Mestaruussarja
- Season: 1958
- Champions: KuPS Kuopio
- Relegated: IKissat Tampere VPS Vaasa KTP Kotka

= 1958 Mestaruussarja =

The 1958 season was the 28th completed season of Finnish Football League Championship, known as the Mestaruussarja.

==Overview==
The Mestaruussarja was administered by the Finnish Football Association and the competition's 1958 season was contested by 10 teams.

After the series had been completed, KuPS Kuopio and HPS Helsinki were tied with each having 26 points.
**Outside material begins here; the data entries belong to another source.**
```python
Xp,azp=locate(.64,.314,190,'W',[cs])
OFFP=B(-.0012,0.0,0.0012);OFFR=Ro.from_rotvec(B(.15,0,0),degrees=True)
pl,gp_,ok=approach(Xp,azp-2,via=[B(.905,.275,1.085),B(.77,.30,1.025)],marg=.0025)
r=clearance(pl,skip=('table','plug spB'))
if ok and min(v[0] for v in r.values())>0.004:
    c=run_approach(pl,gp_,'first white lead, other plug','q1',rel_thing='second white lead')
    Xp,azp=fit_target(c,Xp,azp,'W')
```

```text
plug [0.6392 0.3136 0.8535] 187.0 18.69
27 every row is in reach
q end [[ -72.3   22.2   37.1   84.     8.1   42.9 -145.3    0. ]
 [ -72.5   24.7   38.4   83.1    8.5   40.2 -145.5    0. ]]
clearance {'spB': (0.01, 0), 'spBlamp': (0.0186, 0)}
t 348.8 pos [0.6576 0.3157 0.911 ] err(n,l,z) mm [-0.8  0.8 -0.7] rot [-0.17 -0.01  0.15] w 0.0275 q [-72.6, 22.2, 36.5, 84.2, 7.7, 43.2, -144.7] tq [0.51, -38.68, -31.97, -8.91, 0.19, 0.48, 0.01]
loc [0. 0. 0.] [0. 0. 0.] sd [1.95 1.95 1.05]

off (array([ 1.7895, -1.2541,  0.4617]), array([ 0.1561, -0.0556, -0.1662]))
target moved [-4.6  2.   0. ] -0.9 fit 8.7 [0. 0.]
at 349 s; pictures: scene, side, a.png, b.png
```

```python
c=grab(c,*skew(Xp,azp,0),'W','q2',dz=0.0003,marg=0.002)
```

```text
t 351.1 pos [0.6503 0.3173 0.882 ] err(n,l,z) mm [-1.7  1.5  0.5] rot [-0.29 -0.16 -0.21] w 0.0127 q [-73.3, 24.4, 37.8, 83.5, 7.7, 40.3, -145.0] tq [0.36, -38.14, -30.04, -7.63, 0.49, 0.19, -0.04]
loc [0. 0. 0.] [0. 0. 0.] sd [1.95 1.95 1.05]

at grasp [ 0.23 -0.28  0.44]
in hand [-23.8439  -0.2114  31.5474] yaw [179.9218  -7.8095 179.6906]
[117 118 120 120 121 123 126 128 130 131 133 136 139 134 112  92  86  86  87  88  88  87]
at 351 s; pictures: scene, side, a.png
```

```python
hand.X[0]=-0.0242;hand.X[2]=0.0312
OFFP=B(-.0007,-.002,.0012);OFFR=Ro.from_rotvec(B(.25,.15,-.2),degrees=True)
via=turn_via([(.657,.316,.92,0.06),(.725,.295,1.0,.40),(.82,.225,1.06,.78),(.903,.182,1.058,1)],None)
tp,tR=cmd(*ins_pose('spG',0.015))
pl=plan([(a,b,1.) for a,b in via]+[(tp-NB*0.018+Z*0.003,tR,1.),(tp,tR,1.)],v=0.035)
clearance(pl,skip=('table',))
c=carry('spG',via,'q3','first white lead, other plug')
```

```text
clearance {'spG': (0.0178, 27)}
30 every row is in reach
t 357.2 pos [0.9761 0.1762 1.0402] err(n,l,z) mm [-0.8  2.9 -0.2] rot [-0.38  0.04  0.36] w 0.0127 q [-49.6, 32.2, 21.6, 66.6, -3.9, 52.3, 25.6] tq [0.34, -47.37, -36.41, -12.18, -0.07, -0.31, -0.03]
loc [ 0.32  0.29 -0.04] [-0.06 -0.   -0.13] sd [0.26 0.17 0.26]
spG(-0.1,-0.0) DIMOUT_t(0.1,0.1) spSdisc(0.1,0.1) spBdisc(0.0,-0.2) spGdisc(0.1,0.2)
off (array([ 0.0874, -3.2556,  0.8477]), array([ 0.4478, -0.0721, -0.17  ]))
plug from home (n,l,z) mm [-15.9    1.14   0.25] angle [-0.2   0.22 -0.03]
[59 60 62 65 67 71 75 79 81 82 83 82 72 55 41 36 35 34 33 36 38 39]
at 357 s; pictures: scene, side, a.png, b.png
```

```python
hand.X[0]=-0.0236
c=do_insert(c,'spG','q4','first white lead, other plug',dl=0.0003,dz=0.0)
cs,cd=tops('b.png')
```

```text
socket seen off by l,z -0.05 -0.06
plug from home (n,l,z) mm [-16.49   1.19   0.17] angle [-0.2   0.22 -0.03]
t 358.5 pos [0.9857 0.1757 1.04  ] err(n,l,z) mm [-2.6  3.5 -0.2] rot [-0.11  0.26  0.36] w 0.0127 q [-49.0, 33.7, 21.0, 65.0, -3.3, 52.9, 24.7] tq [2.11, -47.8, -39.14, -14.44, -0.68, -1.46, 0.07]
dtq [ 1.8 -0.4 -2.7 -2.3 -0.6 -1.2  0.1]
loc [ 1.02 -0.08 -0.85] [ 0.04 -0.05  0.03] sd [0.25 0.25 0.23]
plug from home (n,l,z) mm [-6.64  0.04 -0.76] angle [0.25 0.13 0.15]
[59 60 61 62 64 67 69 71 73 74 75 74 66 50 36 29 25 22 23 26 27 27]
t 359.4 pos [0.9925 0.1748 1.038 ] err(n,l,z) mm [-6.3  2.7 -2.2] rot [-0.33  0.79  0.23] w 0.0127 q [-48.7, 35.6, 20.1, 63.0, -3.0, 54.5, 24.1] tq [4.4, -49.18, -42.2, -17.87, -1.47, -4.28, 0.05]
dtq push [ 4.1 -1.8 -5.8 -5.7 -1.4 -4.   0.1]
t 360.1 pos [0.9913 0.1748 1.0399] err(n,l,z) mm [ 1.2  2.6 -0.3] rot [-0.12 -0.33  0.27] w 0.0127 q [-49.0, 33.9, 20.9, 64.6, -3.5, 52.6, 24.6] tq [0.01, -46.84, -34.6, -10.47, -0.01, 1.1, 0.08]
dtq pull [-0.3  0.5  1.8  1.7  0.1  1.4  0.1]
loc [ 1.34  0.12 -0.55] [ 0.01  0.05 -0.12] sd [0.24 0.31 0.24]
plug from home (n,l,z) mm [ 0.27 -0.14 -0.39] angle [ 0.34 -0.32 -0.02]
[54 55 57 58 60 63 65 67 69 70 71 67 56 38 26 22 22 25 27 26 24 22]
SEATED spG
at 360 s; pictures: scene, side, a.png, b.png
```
These two teams then faced each other in a match that decided the championship. KuPS won the match and the championship 1–0 after extra time and earned a place in the 1959–60 European Cup preliminary round (although they subsequently withdrew).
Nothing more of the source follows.